Neji, Ino dan Sai mengangguk.
"Aku dengar, dia akan mengadakan pesta yang besar. Soalnya ini Sweet seventeen!" ujar Tenten.
"Iya. Katanya juga sekaligus perayaan pertunangannya. Sampai-sampai dia menyuruh para undangan membawa pasangan." Kata Ino.
"Kau benar. Aku sampai lupa persyaratan itu," Tenten menoleh ke arah Itachi. "Em… Itachi-kun. Kau mau kan menemaniku nanti malam ke pestanya Sonoko?"
"Apa?" sekali lagi Ino mencubit pinggang Itachi. "Akh! T-tentu saja. Aku mau!"
"Baguslah," Tenten tersenyum. "Bagaimana dengan kalian?" tanya Tenten kepada tiga teman yang lainnya.
Sai tersenyum. "Aku tidak bisa datang. Karena nanti malam aku ada urusan penting. Jadi nanti aku hanya kirim kadonya saja,"

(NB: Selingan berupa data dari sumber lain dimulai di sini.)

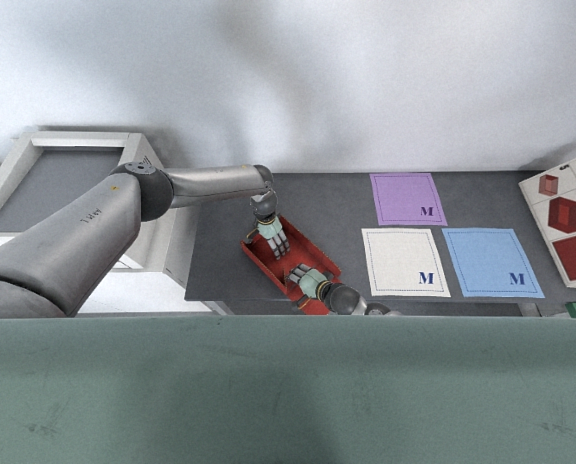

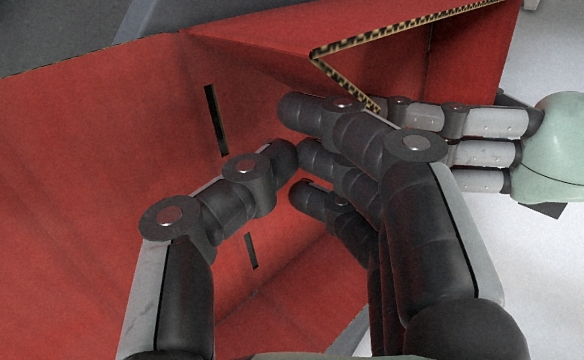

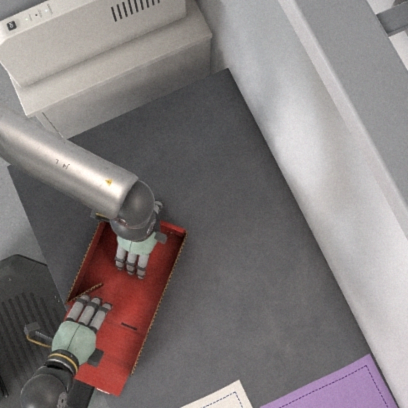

"Urusan penting? Pasti ada hubungannya dengan lukisanmu," tebak Tenten yang hanya dibalas senyuman khas Sai. "Kalau kau Ino?"
"Ah! A-aku… aku akan pergi dengan Neji saja. Iya kan Neji?" tanya Ino.
"Tidak. aku tidak mau." Ujar Neji sarkastik
"Kenapa tidak mau? Kau kan tidak punya pasangan," tuduh Ino.
"Aku memang tidak berniat datang ke pesta itu,"
"Dasar tidak setia kawan. Sonoko kan juga temanmu,"
"Kalau aku bilang tidak mau. Yah tidak mau,"
"Tidak boleh. Pokoknya kau harus datang denganku. Aku tidak mau tahu!" Ino mendelik ke arah Neji.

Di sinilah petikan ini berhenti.